A second related issue here is that it remains unclear to what extent technical artifacts can be said to inherit or preserve the epistemic warrants behind the credentialed expertise of those involved in their construction, or the methods underlying their functionalities. The issue is even more pronounced when one considers a priori epistemic warrants – such as the ones underlying formal methods or abstract operations (e.g., in logic or mathematics) – vis-à-vis a technical artifact. Trusting a technical artifact that is designed to carry out mathematical operations, for example, simply in virtue of the warrants that justify our reliance on mathematics per se seems epistemically suspect. There are many possibly defeating layers in between to simply trust one in virtue of the other. We do not even do that with human mathematicians. That is, we do not trust someone to do mathematics well simply because we trust in the rules and principles of mathematics. Rather, we trust them on their own independent and proven merits, i.e., through their own warrants, which are often of the a posteriori kind: i.e., empirical evidence of their abilities. When it comes to technical artifacts such as computer simulations, this is more evidently the case, as Alvarado notes: “computer simulations cannot count as transparent conveyers given Burge’s characterization because justificatory elements distinct from the ones warranting the original [mathematical] content do in fact enhance, decrease or constitute the epistemic warrants of the manipulated content [in their output].” (idem., 124)
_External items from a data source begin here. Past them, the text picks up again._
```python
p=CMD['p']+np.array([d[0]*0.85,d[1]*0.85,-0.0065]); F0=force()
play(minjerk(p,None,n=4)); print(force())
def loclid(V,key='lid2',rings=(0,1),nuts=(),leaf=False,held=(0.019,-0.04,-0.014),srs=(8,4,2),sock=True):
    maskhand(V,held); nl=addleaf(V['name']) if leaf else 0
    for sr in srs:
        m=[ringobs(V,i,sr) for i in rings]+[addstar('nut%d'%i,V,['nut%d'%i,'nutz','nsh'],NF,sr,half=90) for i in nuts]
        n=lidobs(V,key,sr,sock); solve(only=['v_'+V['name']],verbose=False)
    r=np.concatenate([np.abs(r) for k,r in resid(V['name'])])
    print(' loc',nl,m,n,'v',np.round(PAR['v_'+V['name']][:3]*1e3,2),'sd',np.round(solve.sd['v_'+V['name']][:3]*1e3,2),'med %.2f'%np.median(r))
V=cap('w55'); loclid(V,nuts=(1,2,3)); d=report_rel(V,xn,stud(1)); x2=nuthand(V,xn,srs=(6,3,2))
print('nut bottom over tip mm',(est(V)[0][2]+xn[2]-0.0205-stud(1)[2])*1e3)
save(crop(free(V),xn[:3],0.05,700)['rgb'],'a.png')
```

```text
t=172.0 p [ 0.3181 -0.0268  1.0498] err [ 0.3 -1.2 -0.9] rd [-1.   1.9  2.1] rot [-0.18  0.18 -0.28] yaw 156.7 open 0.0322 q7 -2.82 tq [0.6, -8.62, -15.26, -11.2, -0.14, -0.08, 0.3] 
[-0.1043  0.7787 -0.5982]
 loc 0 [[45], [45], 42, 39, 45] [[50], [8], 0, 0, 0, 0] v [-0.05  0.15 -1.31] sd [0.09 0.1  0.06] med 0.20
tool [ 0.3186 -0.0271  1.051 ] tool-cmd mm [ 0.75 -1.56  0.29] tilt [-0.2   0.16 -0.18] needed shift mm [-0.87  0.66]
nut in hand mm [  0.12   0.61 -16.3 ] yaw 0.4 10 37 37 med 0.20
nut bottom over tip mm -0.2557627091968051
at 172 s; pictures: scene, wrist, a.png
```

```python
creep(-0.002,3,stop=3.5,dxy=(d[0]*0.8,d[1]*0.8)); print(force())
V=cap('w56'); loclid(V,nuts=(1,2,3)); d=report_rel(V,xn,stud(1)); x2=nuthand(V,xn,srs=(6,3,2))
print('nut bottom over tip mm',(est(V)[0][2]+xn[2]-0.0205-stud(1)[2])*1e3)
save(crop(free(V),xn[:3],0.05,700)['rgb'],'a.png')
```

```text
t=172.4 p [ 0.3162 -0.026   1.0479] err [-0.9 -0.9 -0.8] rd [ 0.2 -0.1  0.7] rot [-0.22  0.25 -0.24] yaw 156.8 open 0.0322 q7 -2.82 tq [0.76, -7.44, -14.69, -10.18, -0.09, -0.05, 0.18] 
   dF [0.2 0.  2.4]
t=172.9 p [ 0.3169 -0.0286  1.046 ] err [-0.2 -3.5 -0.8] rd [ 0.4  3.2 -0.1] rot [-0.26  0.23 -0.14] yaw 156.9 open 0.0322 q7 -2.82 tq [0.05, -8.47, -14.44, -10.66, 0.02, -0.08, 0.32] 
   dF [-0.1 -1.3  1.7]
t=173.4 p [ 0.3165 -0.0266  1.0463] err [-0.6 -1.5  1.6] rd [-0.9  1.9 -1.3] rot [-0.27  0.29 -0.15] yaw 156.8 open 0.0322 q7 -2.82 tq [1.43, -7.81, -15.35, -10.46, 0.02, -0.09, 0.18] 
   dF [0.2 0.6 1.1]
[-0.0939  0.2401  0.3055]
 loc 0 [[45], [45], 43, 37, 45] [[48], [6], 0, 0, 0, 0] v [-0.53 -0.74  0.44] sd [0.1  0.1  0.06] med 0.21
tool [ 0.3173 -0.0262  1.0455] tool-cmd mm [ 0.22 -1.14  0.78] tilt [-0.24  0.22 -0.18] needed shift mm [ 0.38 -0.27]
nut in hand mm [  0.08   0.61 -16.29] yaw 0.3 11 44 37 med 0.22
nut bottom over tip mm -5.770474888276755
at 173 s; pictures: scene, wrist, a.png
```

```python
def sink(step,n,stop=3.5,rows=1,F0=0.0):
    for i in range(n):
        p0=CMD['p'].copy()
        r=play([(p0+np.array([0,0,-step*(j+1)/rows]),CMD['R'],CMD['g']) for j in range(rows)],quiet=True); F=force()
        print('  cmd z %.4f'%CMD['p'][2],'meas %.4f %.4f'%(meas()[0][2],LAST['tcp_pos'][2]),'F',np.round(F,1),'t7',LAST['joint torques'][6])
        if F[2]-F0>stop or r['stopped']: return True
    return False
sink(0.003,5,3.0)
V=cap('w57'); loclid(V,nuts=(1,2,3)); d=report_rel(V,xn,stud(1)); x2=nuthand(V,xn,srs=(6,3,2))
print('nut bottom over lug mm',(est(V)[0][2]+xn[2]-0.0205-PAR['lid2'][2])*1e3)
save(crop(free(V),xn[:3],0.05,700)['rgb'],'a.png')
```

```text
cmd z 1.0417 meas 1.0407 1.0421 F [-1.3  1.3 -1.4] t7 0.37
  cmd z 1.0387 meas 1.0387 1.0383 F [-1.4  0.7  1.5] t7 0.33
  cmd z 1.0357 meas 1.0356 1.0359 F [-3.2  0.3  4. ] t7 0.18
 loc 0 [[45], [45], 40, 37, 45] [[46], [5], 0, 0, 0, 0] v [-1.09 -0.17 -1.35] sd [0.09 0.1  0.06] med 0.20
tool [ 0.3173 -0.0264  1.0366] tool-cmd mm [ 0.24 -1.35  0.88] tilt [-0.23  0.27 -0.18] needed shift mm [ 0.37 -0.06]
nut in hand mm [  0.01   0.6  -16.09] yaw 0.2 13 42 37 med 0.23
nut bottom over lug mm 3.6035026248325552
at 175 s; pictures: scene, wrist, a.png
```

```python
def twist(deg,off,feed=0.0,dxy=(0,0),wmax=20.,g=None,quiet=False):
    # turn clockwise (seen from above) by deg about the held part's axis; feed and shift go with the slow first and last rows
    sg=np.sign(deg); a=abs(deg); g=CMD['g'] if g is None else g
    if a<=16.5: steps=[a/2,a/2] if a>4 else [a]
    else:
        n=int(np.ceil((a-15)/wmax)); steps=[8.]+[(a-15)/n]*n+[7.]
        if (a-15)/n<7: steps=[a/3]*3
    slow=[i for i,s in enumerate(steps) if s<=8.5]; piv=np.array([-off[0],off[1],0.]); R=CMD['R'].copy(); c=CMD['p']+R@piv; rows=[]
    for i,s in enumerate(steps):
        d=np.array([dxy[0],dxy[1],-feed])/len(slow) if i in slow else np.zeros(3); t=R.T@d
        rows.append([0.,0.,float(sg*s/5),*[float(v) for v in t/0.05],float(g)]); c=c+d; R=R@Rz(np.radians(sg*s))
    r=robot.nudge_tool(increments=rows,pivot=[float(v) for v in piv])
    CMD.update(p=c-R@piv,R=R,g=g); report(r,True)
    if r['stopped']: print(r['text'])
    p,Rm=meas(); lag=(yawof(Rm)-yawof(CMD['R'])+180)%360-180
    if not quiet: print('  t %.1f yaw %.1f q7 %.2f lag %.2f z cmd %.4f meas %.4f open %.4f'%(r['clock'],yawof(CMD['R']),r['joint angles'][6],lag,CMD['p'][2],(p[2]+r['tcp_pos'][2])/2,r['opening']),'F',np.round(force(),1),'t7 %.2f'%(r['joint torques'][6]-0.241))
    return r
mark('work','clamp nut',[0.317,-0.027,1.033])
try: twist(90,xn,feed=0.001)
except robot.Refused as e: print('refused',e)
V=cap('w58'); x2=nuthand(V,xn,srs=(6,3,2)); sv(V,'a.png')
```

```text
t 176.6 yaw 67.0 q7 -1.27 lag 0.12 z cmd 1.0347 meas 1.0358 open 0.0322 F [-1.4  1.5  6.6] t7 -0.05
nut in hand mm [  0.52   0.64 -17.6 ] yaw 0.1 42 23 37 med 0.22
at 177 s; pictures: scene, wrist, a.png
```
Hence, according to Symons and Alvarado, important epistemological work must be done for the warrants that justify certain methodologies to transfer as warrants to justify the use of and reliance on the instruments these methodologies help build. In fact, it is not clear that epistemic warrants can ever be transferred from one to the other. Rather, computer simulations must have their own warrants and their sanctioning process and the justification of our reliance on a given simulation must be pursued independently from the sanctioning of the methods that enable their construction. In short, just because we are justified in trusting the experts that put simulations together and the experts are justified in trusting the methods that enable them to put these instruments together, does not mean that we get to automatically justify our trust in the instruments themselves or their results. Much empirical work remains to be done to do so. For these reasons and others having to do with many of the features discussed in previous sections, Symons and Alvarado argue that it is implausible that we should appeal to epistemic entitlements as the epistemological foundation behind our use of computer simulations.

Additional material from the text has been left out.